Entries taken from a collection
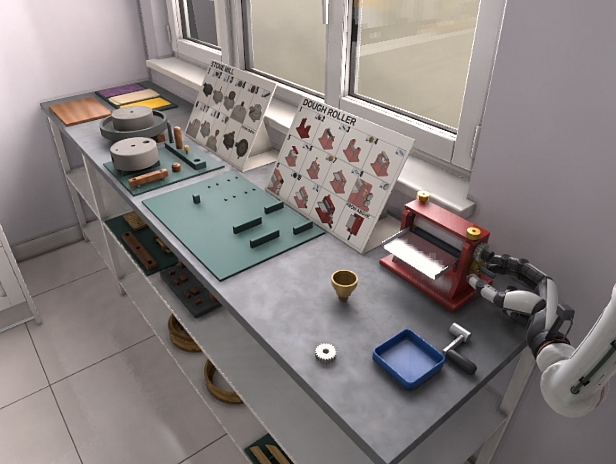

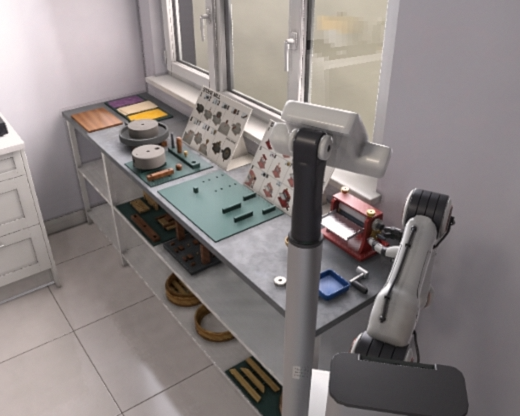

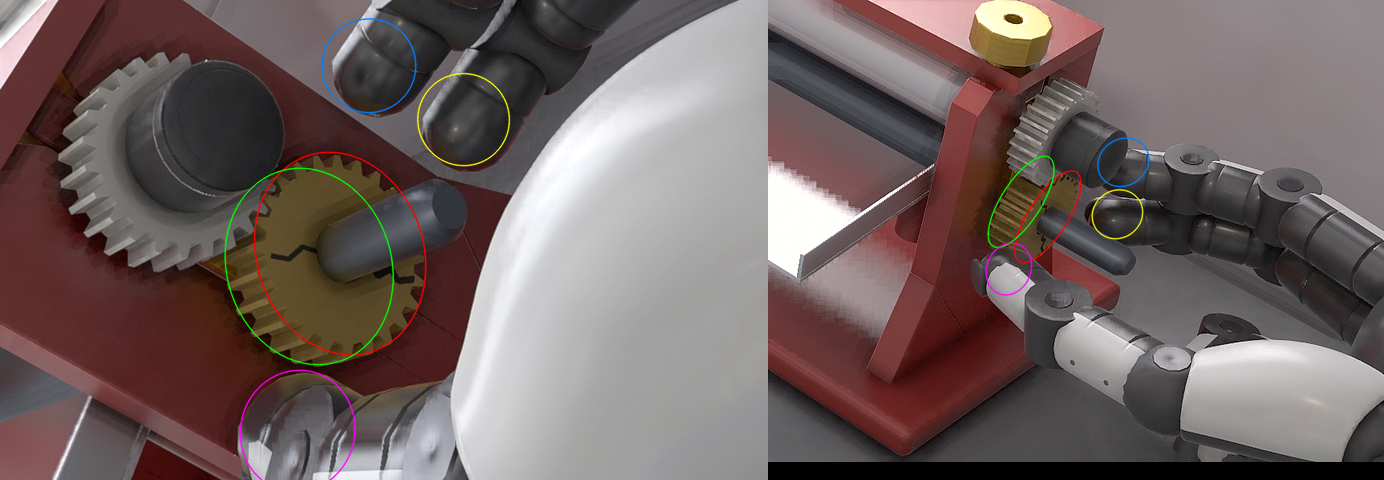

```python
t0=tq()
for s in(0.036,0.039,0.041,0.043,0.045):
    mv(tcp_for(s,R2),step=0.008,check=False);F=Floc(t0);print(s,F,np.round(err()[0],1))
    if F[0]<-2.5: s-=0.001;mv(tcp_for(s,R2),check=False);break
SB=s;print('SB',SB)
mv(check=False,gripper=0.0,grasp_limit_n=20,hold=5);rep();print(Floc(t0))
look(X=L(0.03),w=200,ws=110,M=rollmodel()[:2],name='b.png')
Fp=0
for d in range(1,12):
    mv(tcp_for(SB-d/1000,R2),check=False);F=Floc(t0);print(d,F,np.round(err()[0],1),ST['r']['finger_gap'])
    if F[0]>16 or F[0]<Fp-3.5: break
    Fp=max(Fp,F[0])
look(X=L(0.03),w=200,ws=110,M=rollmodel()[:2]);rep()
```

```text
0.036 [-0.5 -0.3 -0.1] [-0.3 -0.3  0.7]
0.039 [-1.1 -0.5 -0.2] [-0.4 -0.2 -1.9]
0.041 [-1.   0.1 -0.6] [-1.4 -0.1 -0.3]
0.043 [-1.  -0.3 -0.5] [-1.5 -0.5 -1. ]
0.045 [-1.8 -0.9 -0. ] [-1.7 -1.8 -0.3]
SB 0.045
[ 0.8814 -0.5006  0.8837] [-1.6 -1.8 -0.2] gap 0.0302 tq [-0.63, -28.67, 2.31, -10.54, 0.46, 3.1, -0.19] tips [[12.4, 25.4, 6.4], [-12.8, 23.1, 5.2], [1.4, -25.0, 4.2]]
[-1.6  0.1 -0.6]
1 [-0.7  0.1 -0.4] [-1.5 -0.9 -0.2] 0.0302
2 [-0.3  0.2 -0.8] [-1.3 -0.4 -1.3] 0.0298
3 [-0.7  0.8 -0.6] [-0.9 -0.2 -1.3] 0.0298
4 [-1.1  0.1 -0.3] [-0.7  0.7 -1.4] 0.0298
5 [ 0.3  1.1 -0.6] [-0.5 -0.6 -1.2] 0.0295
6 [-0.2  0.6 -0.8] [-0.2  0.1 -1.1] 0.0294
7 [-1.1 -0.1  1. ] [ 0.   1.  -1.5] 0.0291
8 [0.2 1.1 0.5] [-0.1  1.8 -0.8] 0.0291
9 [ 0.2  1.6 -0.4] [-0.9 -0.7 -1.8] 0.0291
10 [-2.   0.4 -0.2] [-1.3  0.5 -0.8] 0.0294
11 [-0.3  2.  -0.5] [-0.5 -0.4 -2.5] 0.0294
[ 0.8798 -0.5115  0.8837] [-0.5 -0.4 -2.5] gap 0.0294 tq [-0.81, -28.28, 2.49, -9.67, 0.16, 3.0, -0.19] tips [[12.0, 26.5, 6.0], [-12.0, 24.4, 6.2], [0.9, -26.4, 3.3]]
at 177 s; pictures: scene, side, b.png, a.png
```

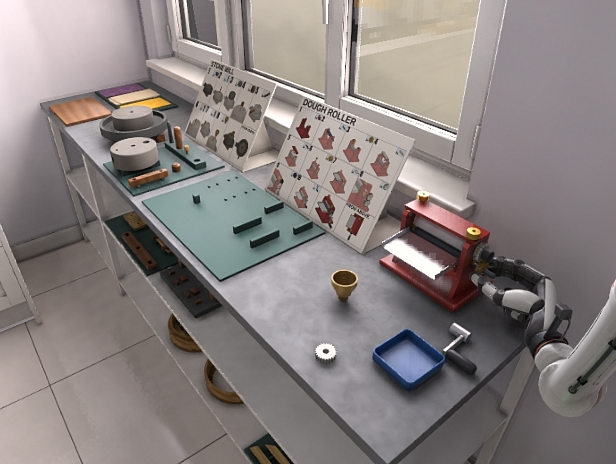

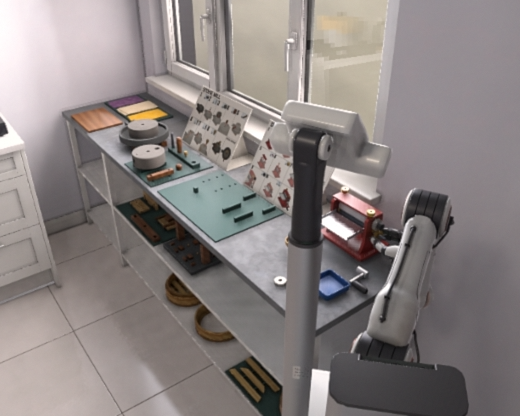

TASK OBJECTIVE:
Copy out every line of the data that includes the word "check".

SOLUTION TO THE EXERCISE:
    mv(tcp_for(s,R2),step=0.008,check=False);F=Floc(t0);print(s,F,np.round(err()[0],1))
    if F[0]<-2.5: s-=0.001;mv(tcp_for(s,R2),check=False);break
mv(check=False,gripper=0.0,grasp_limit_n=20,hold=5);rep();print(Floc(t0))
    mv(tcp_for(SB-d/1000,R2),check=False);F=Floc(t0);print(d,F,np.round(err()[0],1),ST['r']['finger_gap'])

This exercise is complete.